Obama administration unsure about new cybersecurity laws

Current laws addressing cyber crime aren't adequate to address growing attacks on the government and businesses, a representative of U.S. President Barack Obama's administration said Tuesday.

But when a U.S. senator questioned what additional laws the Obama administration needed, James Baker, associate deputy attorney general at the U.S. Department of Justice (DOJ), said he wasn't sure yet.

"Are all of you, or any of you, satisfied with the existing legal structure under which you are operating?" Senator Sheldon Whitehouse, a Rhode Island Democrat, asked a panel of four government officials working on cybersecurity.

"Senator, that's a complicated question," Baker answered during a hearing before a subcommittee of the Senate Judiciary Committee. "I think the answer to it is no."

Whitehouse asked whether the Obama administration planned to offer proposals for changes in laws or new laws to address cybersecurity concerns.

The DOJ is "debating these kinds of issues ... with a view toward deciding whether we should propose changes, and if so, how," Baker said. "We do not want to mess up, to put it bluntly, the existing authorities that we have that provide a huge amount of capability to collect both law enforcement information and foreign intelligence information."

The Obama administration does not want to make mistakes, "because this area is so complicated," Baker added.

Senators heard conflicting views on what kind of new laws are needed.

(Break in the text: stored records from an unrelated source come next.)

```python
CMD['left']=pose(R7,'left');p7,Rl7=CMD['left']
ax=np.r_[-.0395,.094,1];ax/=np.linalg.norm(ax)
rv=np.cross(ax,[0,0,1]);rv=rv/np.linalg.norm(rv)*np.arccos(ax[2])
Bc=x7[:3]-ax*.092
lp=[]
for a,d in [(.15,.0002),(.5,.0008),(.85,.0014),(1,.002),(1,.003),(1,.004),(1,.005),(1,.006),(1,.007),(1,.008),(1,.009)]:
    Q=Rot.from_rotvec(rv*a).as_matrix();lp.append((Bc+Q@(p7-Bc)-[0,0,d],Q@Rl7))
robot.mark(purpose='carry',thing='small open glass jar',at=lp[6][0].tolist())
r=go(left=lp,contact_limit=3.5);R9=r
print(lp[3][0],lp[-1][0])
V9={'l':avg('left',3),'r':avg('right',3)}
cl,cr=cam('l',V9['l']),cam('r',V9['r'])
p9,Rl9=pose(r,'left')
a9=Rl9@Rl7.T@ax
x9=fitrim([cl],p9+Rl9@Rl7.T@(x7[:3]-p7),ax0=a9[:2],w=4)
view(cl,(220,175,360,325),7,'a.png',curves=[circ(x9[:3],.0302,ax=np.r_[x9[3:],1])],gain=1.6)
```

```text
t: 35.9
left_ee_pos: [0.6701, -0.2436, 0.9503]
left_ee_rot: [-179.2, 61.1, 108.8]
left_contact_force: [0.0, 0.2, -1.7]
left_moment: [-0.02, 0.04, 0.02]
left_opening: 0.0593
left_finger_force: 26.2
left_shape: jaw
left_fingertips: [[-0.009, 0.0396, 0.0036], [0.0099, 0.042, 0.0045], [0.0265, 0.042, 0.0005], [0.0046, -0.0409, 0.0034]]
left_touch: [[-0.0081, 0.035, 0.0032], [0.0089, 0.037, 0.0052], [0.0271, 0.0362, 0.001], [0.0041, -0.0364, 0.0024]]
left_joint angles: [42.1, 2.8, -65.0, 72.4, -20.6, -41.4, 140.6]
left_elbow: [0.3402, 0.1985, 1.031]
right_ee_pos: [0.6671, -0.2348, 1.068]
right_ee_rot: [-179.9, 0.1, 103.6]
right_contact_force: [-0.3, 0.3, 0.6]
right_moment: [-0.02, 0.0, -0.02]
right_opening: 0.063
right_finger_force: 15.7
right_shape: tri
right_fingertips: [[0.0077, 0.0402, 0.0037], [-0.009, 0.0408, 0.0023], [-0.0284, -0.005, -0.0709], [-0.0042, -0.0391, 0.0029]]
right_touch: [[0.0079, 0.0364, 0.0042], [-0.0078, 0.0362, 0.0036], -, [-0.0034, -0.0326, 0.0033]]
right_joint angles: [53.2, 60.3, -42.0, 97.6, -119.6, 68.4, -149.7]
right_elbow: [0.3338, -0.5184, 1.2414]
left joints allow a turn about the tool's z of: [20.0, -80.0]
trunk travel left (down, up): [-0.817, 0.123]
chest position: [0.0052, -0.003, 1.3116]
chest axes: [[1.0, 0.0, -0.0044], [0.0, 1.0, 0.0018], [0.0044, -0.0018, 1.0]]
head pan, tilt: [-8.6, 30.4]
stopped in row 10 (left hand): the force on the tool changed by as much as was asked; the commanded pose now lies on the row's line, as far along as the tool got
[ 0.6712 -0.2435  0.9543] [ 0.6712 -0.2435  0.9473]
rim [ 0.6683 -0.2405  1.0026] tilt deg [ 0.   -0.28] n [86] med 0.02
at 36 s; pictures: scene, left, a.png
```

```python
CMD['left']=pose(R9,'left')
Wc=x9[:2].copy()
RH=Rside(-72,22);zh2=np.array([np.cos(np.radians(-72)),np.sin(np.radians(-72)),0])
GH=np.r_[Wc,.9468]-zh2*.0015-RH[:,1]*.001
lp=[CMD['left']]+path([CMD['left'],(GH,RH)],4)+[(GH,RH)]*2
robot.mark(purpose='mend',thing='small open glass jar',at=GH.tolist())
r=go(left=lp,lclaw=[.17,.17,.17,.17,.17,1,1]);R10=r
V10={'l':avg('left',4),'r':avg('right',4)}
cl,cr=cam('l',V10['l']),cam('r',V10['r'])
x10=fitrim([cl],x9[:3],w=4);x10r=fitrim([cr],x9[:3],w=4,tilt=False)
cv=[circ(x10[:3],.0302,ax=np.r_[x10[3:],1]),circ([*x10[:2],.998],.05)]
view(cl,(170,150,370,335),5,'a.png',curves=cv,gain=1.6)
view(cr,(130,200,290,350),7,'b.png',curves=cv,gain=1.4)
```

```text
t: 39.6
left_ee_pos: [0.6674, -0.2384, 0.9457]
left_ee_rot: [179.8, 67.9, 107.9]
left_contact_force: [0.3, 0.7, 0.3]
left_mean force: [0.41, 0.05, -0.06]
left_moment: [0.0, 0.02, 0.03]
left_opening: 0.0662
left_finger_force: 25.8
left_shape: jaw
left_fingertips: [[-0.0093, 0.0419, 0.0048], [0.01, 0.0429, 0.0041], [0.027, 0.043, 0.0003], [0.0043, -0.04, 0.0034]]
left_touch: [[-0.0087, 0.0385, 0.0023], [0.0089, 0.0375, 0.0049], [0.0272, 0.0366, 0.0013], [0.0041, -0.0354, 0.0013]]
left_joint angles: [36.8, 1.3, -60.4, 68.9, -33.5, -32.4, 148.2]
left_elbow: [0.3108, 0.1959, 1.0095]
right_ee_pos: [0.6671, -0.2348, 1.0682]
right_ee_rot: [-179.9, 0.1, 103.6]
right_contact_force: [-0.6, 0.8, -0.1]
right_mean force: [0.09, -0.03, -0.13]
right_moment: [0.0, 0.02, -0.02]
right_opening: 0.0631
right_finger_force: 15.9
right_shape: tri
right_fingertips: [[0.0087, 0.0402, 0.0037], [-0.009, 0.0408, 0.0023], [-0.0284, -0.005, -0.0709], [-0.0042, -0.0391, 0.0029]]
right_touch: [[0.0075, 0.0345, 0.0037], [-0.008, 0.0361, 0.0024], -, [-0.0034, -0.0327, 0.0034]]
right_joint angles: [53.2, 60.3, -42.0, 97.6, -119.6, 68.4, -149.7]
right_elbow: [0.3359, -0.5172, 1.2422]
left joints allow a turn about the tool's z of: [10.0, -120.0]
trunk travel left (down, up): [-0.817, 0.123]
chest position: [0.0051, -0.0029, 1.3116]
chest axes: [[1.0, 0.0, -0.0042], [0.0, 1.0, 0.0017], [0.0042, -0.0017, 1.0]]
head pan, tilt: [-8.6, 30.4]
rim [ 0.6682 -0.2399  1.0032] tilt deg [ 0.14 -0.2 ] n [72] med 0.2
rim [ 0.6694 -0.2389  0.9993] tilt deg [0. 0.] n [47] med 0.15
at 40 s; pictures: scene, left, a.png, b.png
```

The U.S. Congress should not pass laws, as some lawmakers have suggested, mandating cybersecurity efforts at private businesses, said Larry Clinton, president of the Internet Security Alliance, a cybersecurity advocacy group.

Market-based incentives should be able to improve cybersecurity, while government mandates could harm the Internet, he said.

"Federally mandated cybersecurity standards not only would not work, but they would be seriously counterproductive to our national economic interests and our national security interests," Clinton said.

But Larry Wortzel, vice chairman of government advisory group the U.S.-China Economic and Security Review Commission, said some mandates may be necessary for private companies associated with national security.

There is some good news, another DOJ employee, Steven Chabinsky, told senators, as U.S. law enforcement officials have brought charges against two large cyber-criminal rings in recent weeks. Chabinsky, deputy assistant director of the Cyber Division at the U.S. Federal Bureau of Investigation, said the agency's work with foreign law-enforcement groups and private organizations has led to "increased and repeatable successes" in fighting cyber crime.

Catching cyber thieves is important, but the U.S. government needs to do a better job of preventing attacks, suggested Senator Benjamin Cardin, a Maryland Democrat. "The good news is we've brought indictments against those who were able to rob us," Cardin said. "The bad news is they were able to rob us. Every day, as I understand it, there is money being stolen through cyberspace."

The subcommittee hearing was supposed to be partly focused on preventing terrorist attacks in cyberspace, but Chabinsky told senators the FBI has not yet seen a "high level" of sophistication necessary for terrorism groups to attack the U.S. cyber infrastructure. The agency, however, is tracking people sympathetic to al-Qaida who've expressed interest in developing the skills necessary, he said.

Other nations and potentially some cyber-criminal groups do have significant capabilities, Chabinsky added. These groups have the ability to alter software, conduct remote intrusions, reroute and monitor wireless communications, and "position employees within our private sector and government organizations as insider threats, awaiting further instruction," he said.